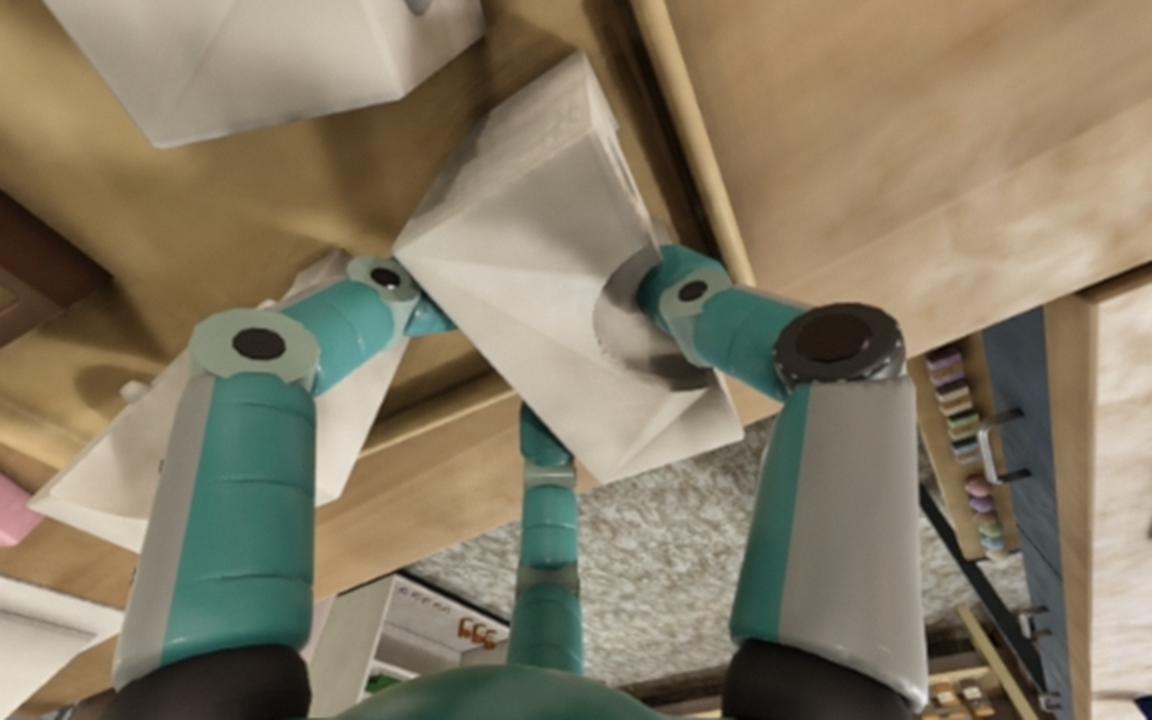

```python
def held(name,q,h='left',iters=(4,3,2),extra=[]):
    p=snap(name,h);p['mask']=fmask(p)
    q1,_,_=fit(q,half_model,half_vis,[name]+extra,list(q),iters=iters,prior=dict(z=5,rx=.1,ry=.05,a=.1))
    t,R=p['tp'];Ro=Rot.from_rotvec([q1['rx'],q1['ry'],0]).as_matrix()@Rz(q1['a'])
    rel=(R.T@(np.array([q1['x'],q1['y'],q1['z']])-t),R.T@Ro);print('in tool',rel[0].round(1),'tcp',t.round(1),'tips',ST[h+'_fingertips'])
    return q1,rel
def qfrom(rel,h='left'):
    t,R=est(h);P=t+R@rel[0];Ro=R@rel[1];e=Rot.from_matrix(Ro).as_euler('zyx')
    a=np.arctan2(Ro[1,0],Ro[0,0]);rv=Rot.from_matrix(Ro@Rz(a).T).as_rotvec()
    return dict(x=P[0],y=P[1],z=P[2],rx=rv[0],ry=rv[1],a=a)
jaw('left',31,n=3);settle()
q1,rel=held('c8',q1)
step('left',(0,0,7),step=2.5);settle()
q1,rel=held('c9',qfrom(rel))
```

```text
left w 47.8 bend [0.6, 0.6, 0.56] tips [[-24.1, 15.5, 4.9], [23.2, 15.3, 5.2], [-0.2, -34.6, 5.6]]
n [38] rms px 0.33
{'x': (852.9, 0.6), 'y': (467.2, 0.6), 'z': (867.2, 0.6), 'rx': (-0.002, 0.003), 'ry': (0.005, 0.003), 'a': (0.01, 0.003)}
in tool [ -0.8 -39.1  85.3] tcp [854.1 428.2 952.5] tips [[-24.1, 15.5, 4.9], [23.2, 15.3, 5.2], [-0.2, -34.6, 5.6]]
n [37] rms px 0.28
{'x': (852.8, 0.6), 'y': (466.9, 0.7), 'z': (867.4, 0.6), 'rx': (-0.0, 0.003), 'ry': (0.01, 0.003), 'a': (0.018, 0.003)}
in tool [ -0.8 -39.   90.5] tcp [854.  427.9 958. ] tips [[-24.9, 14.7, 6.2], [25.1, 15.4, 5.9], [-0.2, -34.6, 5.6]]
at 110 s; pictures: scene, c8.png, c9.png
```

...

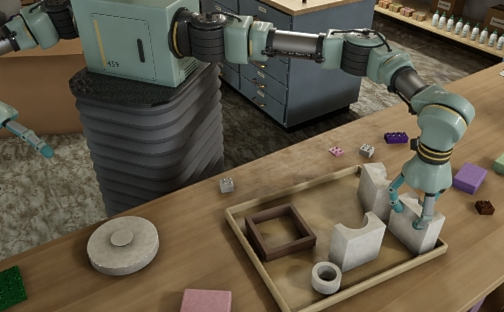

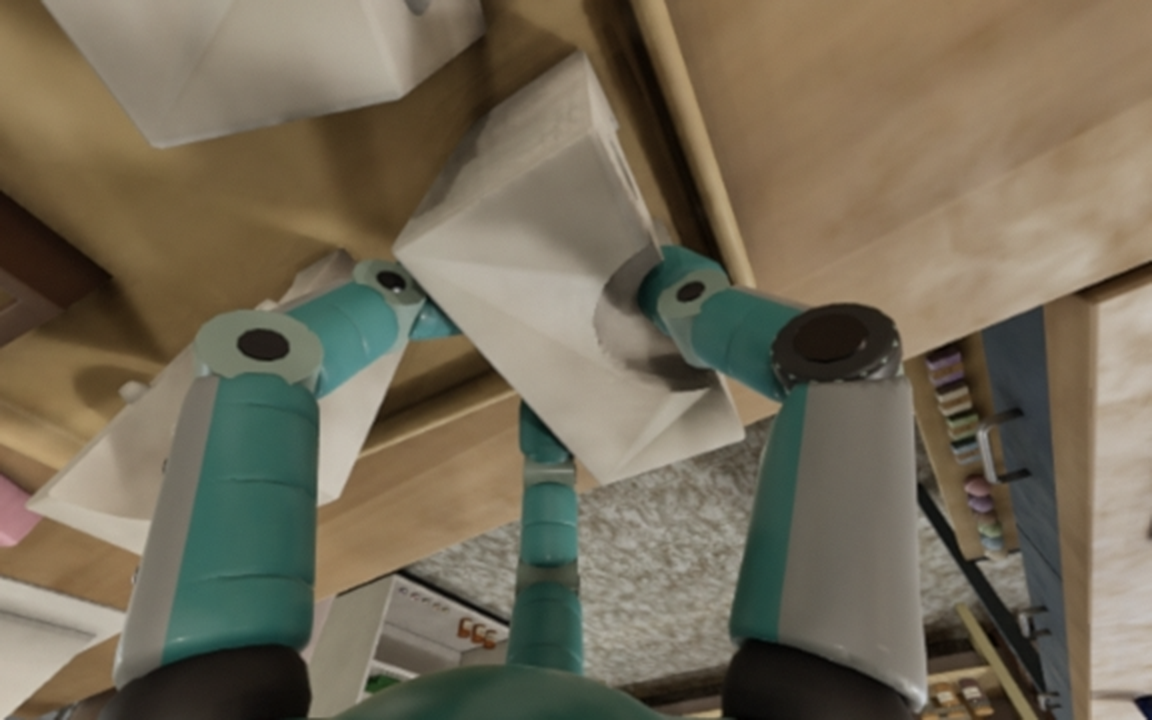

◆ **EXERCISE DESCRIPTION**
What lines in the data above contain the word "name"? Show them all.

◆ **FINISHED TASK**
def held(name,q,h='left',iters=(4,3,2),extra=[]):
    p=snap(name,h);p['mask']=fmask(p)
    q1,_,_=fit(q,half_model,half_vis,[name]+extra,list(q),iters=iters,prior=dict(z=5,rx=.1,ry=.05,a=.1))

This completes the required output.